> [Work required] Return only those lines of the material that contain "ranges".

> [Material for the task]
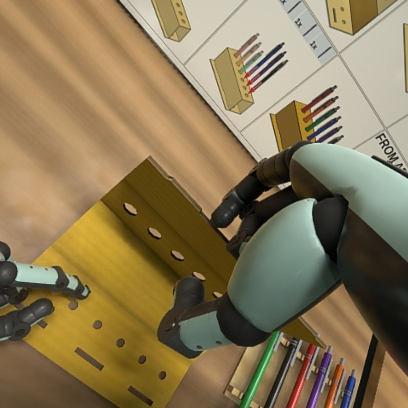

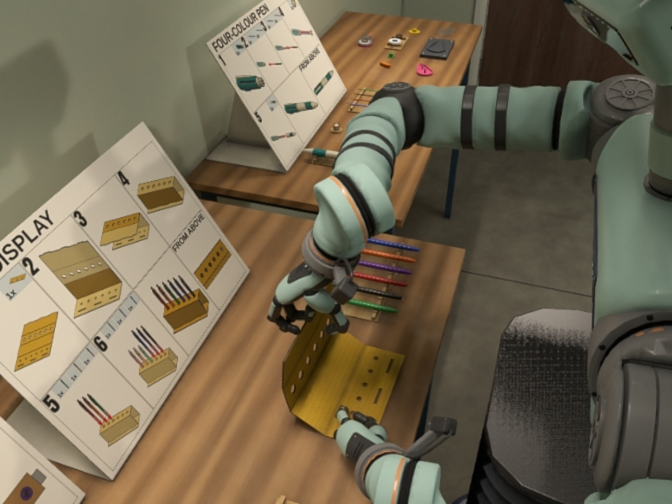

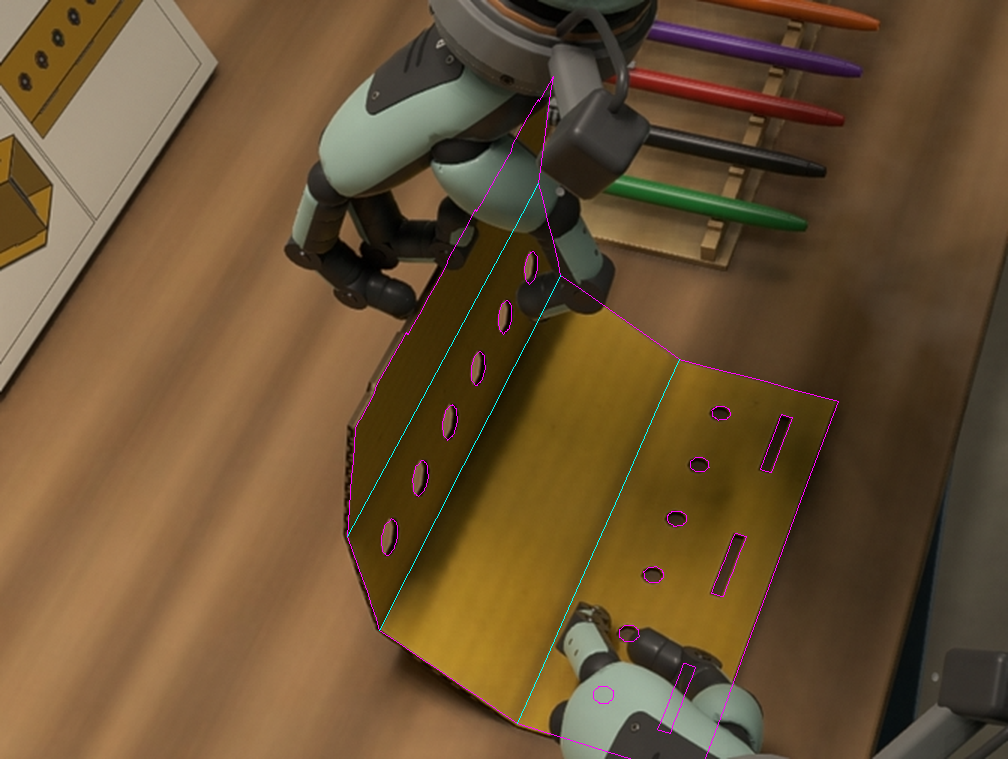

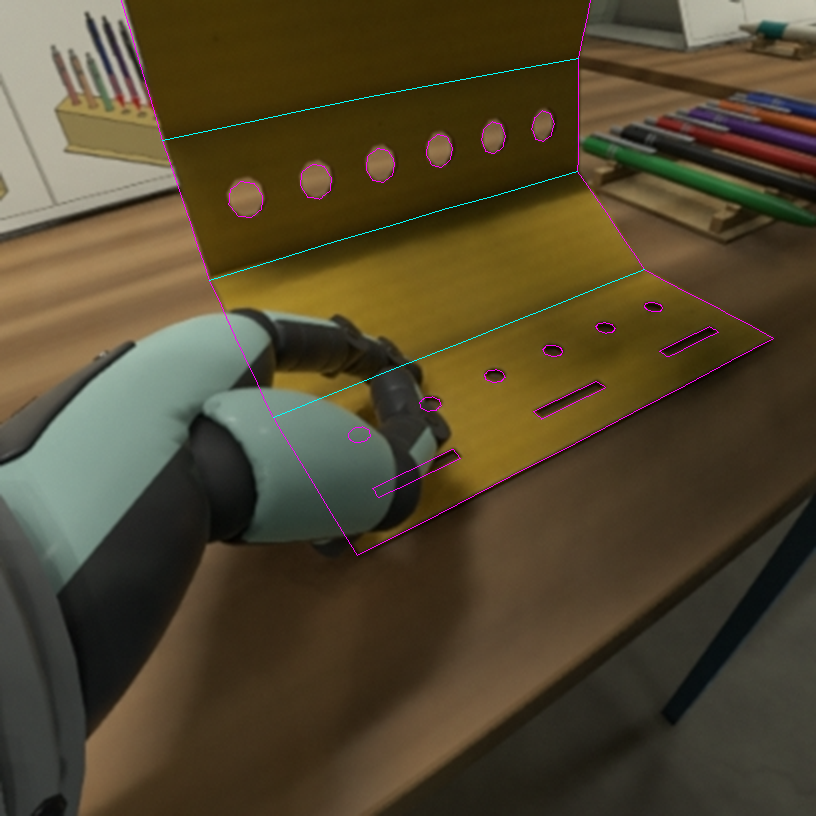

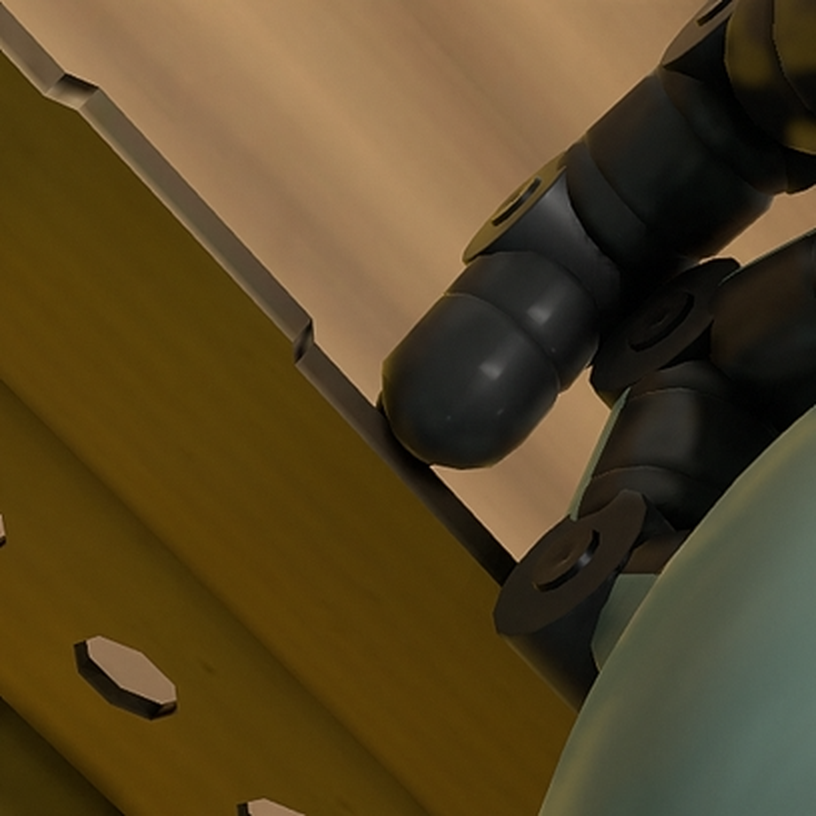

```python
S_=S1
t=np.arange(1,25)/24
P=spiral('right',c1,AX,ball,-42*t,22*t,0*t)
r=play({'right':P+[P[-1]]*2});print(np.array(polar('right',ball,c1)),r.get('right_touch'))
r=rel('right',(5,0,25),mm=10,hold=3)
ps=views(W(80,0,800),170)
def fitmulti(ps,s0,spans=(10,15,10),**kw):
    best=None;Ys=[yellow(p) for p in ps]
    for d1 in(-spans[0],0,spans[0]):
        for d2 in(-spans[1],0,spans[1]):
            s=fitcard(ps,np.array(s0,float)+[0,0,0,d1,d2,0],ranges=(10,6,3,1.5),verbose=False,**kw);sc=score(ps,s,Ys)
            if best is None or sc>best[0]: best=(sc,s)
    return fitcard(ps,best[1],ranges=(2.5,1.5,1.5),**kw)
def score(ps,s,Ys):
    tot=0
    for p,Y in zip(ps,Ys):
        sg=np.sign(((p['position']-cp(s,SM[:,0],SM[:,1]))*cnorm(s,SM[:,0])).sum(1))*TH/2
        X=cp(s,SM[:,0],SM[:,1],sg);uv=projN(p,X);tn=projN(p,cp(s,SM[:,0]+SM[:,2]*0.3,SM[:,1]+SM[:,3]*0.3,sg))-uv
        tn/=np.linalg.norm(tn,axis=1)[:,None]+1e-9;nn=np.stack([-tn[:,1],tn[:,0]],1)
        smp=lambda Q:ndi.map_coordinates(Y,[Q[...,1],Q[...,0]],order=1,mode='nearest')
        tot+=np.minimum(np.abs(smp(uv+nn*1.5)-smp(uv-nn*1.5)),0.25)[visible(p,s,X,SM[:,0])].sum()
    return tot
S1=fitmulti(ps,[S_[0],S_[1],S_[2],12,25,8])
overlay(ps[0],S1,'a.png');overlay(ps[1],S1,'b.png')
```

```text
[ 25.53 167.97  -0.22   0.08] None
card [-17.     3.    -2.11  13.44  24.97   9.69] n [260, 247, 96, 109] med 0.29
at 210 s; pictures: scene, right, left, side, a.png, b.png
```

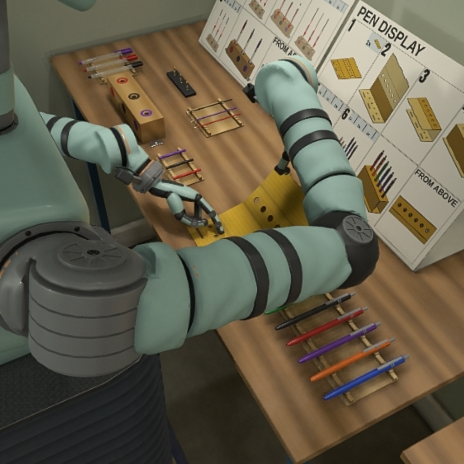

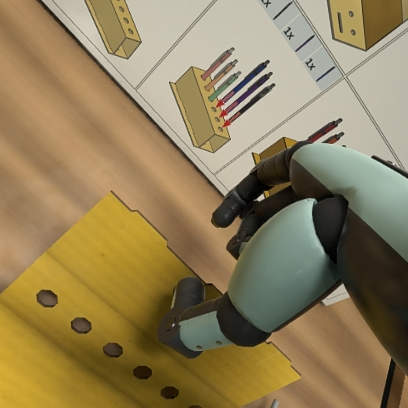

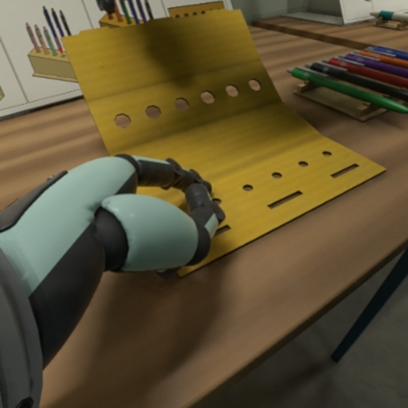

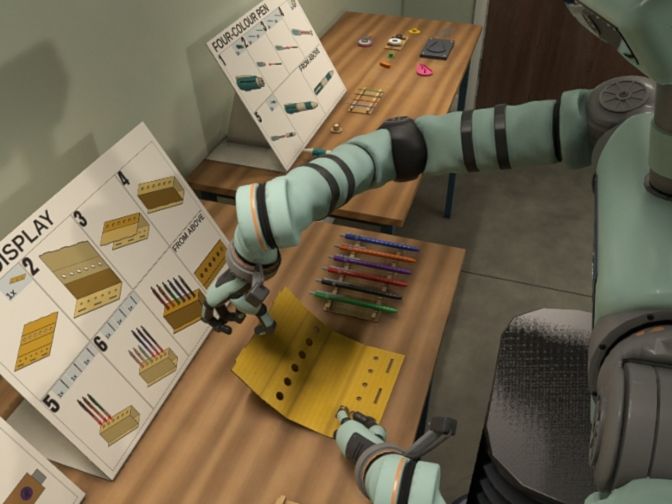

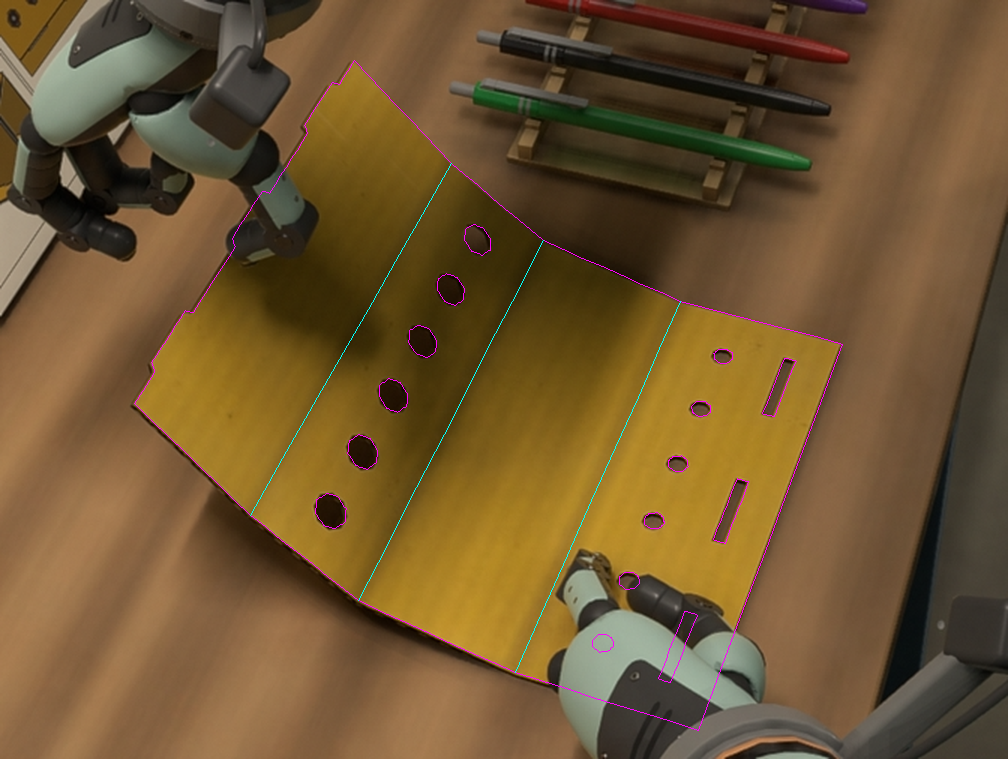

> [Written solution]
            s=fitcard(ps,np.array(s0,float)+[0,0,0,d1,d2,0],ranges=(10,6,3,1.5),verbose=False,**kw);sc=score(ps,s,Ys)
    return fitcard(ps,best[1],ranges=(2.5,1.5,1.5),**kw)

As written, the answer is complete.